Many of us may be wondering what this book is all about and some of us may not have heard of the term 'mashups'. In very simple terms according to Engard, a mashup is a way of taking data from one source and combining them with data from another source to create a unique online tool. To put things into context, most of us have, for example, used Google maps. If we use it to look up libraries in an area specialising in architecture we are mashing data (maps + libraries in an area + architecture) to give us a tool to find information on the subject.
This book tries to teach us just how to do that. The book is divided in to five sections, each teaching or talking about different experiences various librarians have had while mashing up their library data. It starts off by introducing mashups, how they work and the general reference sources available. For a novice the second and third chapters could be slightly daunting to go through as they cover APIs (Application Programming Interfaces) and Web Service Architectures which may represent something of a challenge to readers unused to programming or without a grasp of various Web and Internet terminologies.
The next section teaches how to use mashups to improve static Web sites by incorporating interactive tools and making them more dynamic and user-friendly. They go on to show how we can use tools like Flickr, Google maps, etc, to enhance users' experience while they are on our Web site.
The topics in this book have been compiled keeping the user in mind, not only a seasoned professional who has the computing knowledge along with a library background but also the technical novice. I really enjoyed reading this book for it presented ideas in a clear and concise manner. For every chapter that was technical and full of terminologies I found a chapter that just presented ideas on how to improve the library pages by adding a Browser-Side layer. These chapters are far from technical; there are concepts that can be used to raise the profile of the Web site by using expertise and information that may already be available (for example, Yahoo Pipes!).
However if one already has experience of programming, the topics in this book are excellent as they provide ways of mashing up data from more than two sources and creating something which fits in with what we call today Web 2.0. This book will not only help to expand your technical abilities, but also boost the rating of your organisation's Web site.
I was particularly impressed by the chapters 'Breaking into the OPAC", "Piping out Library data" and "Federated Database Search Mashups". These chapters are all about enhancing the service of the library catalogue as and when required, rather than just adding a feature because that's what everybody is doing.
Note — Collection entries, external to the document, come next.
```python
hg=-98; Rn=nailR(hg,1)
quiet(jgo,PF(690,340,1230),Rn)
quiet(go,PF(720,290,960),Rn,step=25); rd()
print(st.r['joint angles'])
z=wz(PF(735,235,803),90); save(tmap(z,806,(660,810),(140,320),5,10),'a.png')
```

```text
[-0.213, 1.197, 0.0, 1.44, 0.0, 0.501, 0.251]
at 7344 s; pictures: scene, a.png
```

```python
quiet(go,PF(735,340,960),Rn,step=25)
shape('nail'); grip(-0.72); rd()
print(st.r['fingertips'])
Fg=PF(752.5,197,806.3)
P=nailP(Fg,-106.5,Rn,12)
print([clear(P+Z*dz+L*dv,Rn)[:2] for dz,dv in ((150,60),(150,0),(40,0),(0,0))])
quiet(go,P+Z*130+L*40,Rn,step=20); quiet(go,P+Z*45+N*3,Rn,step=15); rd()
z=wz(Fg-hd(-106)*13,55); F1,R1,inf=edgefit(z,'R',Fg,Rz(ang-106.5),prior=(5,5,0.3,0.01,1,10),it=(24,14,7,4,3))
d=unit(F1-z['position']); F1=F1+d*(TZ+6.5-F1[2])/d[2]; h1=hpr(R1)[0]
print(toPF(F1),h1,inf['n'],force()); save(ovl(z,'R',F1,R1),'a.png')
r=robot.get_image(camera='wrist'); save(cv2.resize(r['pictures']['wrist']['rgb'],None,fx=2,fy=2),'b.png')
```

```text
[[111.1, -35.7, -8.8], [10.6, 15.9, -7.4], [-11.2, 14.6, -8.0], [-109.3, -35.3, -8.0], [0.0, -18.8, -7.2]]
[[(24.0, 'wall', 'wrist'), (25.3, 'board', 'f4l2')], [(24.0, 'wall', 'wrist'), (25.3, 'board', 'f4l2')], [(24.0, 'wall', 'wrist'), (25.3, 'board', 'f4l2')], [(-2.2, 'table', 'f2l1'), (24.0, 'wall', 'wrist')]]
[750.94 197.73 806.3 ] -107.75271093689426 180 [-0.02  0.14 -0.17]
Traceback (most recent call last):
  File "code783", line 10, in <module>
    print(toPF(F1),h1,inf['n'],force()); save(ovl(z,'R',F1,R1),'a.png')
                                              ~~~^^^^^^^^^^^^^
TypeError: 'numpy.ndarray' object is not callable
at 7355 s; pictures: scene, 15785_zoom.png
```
Prior to reading this book I had very little notion of what library mashups were and how they can be used to amplify the information we have in our databases. Now, I am quite confident that the opinions and views of people about libraries will change from their just being repositories of books to something more engaging and interactive. This work gave me an understanding of the complexities and usefulness of these technologies and services. I am now able to form more concrete ideas about how they can be incorporated into the library Web pages.
This book has a lot to offer, and I believe everyone will find something in the pages that they may find interesting or useful. Whether you are a mashup novice or a hard-core programmer this book will contribute to your existing knowledge. I would recommend it to readers who would like to learn more about the topic and to go ahead and experiment by making their own mashups.
Engard has certainly justified her choice of subtitle to this book, Exploring new ways to deliver library data.